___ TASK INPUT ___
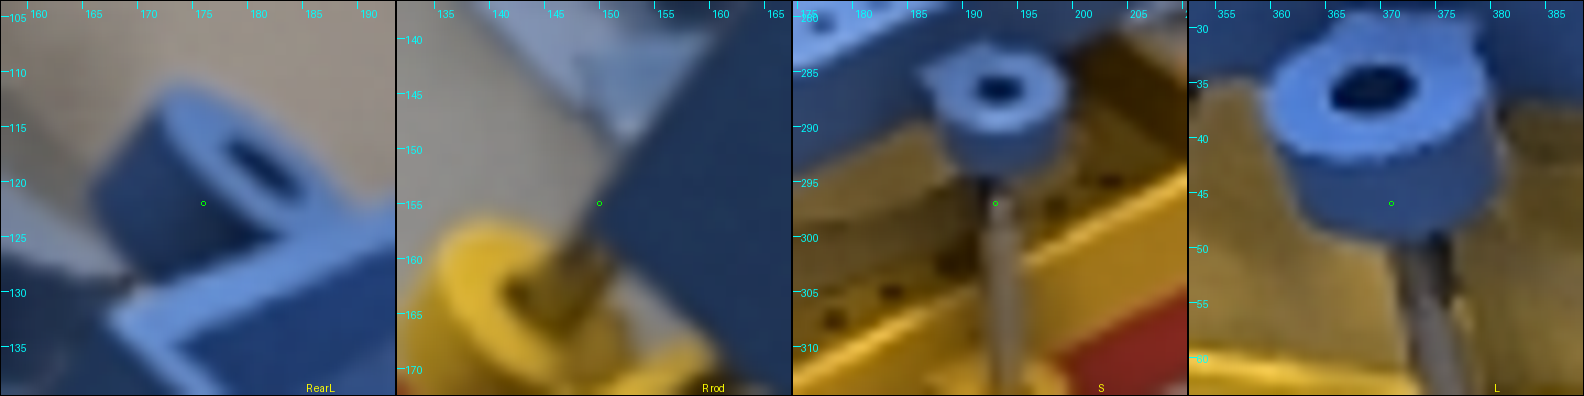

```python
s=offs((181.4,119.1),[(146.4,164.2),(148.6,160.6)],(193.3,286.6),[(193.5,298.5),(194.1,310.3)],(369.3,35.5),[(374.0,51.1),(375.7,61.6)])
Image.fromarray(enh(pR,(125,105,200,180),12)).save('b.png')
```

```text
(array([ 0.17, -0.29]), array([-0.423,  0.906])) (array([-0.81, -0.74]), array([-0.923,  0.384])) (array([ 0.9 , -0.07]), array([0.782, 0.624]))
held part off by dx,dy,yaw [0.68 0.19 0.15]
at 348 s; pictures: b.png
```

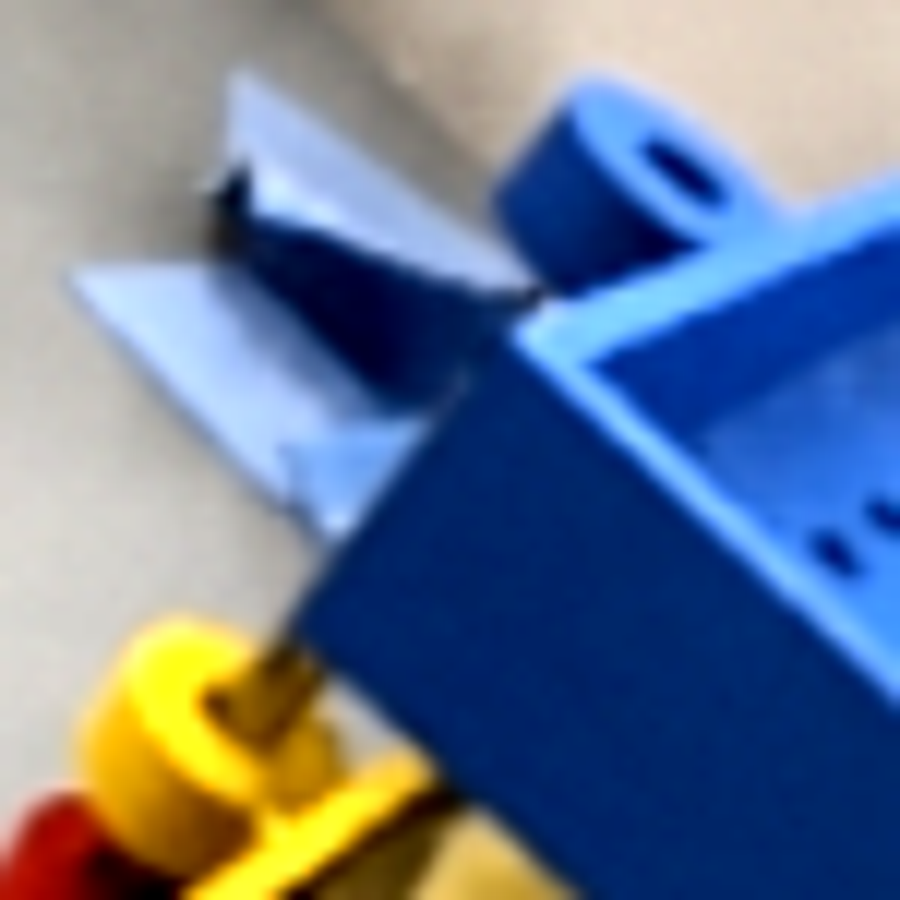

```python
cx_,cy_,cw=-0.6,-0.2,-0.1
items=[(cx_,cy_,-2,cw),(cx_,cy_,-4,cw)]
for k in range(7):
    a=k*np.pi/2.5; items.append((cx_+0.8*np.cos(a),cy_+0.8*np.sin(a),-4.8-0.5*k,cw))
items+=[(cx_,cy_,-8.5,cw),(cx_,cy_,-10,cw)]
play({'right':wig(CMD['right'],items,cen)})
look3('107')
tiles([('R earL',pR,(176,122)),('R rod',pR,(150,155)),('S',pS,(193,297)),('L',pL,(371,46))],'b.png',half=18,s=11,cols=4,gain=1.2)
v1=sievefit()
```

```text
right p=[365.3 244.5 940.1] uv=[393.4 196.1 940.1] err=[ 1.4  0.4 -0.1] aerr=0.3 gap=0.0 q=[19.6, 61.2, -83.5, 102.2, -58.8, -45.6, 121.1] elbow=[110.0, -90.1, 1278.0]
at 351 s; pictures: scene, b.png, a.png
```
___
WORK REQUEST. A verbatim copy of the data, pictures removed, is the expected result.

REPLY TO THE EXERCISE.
```python
s=offs((181.4,119.1),[(146.4,164.2),(148.6,160.6)],(193.3,286.6),[(193.5,298.5),(194.1,310.3)],(369.3,35.5),[(374.0,51.1),(375.7,61.6)])
Image.fromarray(enh(pR,(125,105,200,180),12)).save('b.png')
```

```text
(array([ 0.17, -0.29]), array([-0.423,  0.906])) (array([-0.81, -0.74]), array([-0.923,  0.384])) (array([ 0.9 , -0.07]), array([0.782, 0.624]))
held part off by dx,dy,yaw [0.68 0.19 0.15]
at 348 s; pictures: b.png
```


```python
cx_,cy_,cw=-0.6,-0.2,-0.1
items=[(cx_,cy_,-2,cw),(cx_,cy_,-4,cw)]
for k in range(7):
    a=k*np.pi/2.5; items.append((cx_+0.8*np.cos(a),cy_+0.8*np.sin(a),-4.8-0.5*k,cw))
items+=[(cx_,cy_,-8.5,cw),(cx_,cy_,-10,cw)]
play({'right':wig(CMD['right'],items,cen)})
look3('107')
tiles([('R earL',pR,(176,122)),('R rod',pR,(150,155)),('S',pS,(193,297)),('L',pL,(371,46))],'b.png',half=18,s=11,cols=4,gain=1.2)
v1=sievefit()
```

```text
right p=[365.3 244.5 940.1] uv=[393.4 196.1 940.1] err=[ 1.4  0.4 -0.1] aerr=0.3 gap=0.0 q=[19.6, 61.2, -83.5, 102.2, -58.8, -45.6, 121.1] elbow=[110.0, -90.1, 1278.0]
at 351 s; pictures: scene, b.png, a.png
```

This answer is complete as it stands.